The Issue

Today, more than ever, the nation's independent community hospitals are facing the critical decision of whether to remain independent or to align with a strategic partner. Many are seeking opportunities to align, but it's likely this decision presents unfamiliar ground to their leaders-for most independent community hospital leaders, this type of strategic transaction is a once-in-a-lifetime event. To understand how best to proceed, they can take five lessons from the experience of others.

Background

American Hospital Association Annual Survey data indicate the number of independent community hospitals fell by 345 from 1999 through 2009 (from 2,432 to 2,087), and more drastic decreases are predicted as merger and acquisition activity heats up. Data from Norwalk, Conn.-based Irving Levin Associates indicate that the pace of hospital mergers and acquisitions accelerated 33 percent in 2010 relative to 2009, and experts believe that many of the factors responsible for this increase will likely continue through 2011 and beyond.

This trend toward consolidation is being driven by a variety of strategic and financial factors that have emerged largely under the influence of healthcare reform. Independent community hospitals are challenged to remain relevant in the market as competitors grow and form accountable care structures, and their financial viability is threatened by declining payment rates from both government and private payers.

Action Steps for Providers

Community hospitals that see benefit in aligning with a stronger partner, be it a not-for-profit hospital or health system or a for-profit hospital corporation, should keep in mind the following five key points based on the experiences of hospitals that have successfully completed a merger.

They should view alignment as a strategic move rather than one focused only on finding the best immediate financial solution.
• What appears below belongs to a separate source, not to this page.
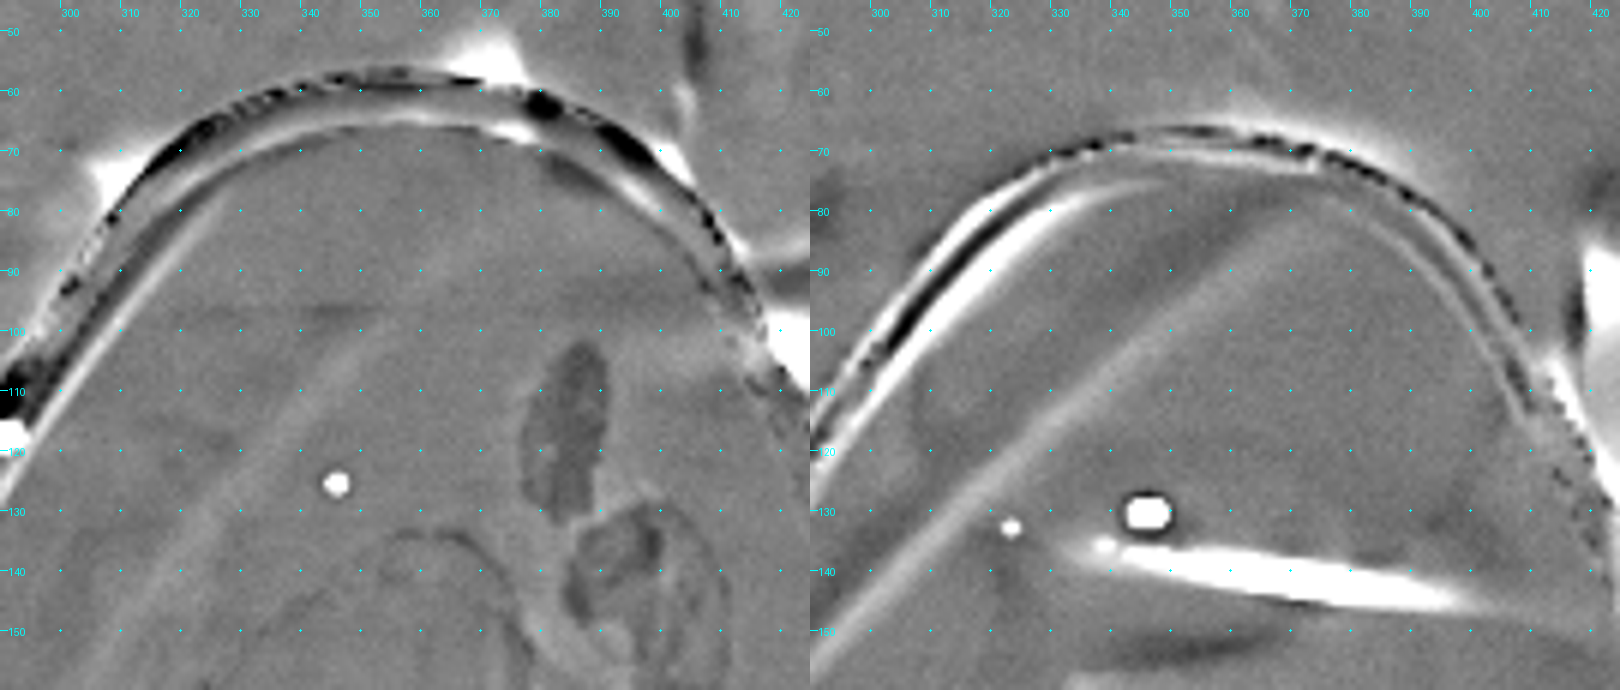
The most successful consolidations are values-driven, focused on
mission and a common vision rather than just the financial benefits afforded by a potential partner.

They should give due consideration to more than one prospective partner, regardless of  preferences for an outcome. Without the dynamic of competing interests, the community hospital can lose its negotiating leverage and jeopardize its ability to close the deal under its terms.
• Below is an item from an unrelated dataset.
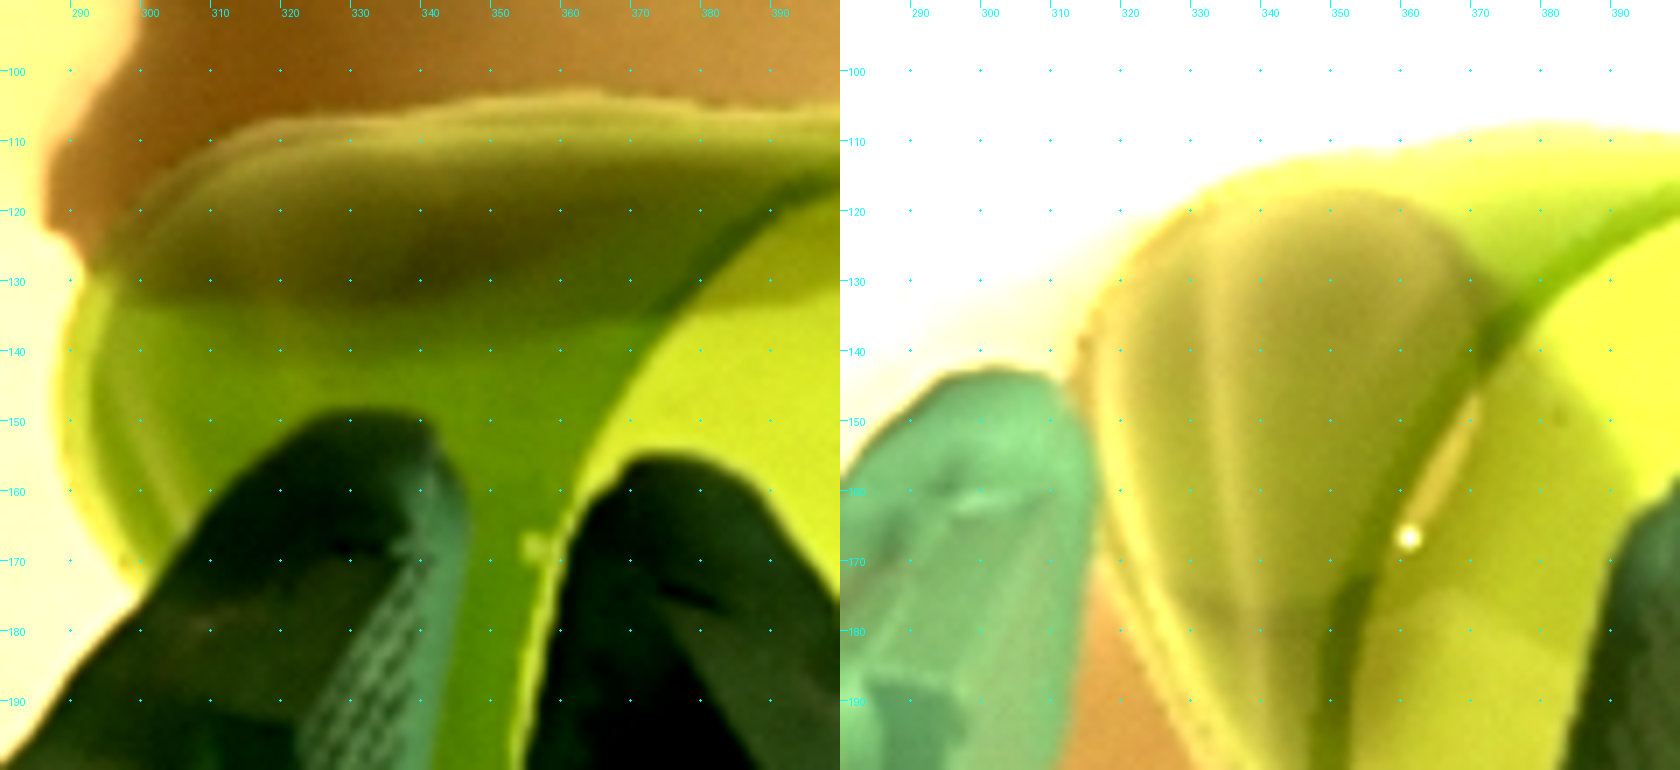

The governance structure of an alignment between two not-for-profits should not be based on the relative value of each entity's contributed assets. Sustaining a governance structure that is representative sets the stage for decision making fraught with opposing ideas from the two sides. The merged entity has a newly defined purpose, and its governance should reflect an amalgamation of the two partners to best serve this purpose and develop solutions that are in the best interest of the organization overall.

The board has a fiduciary responsibility to make choices that best serve the long-term  interests of the hospital and its community. The economic interests of independent physicians are similar to but not the same as those of the hospital. Although these physicians' interests should be given consideration when contemplating alignment, they should not dominate a conclusion.

The hospital should understand its own finances thoroughly before any merger discussions. The independent hospital's senior finance leader should fully assess and understand the hospital's financial condition and be prepared to answer any financial questions likely to arise during due diligence. Positioning the issues before a partner raises them will help with value retention for the hospital and its ability to close successfully.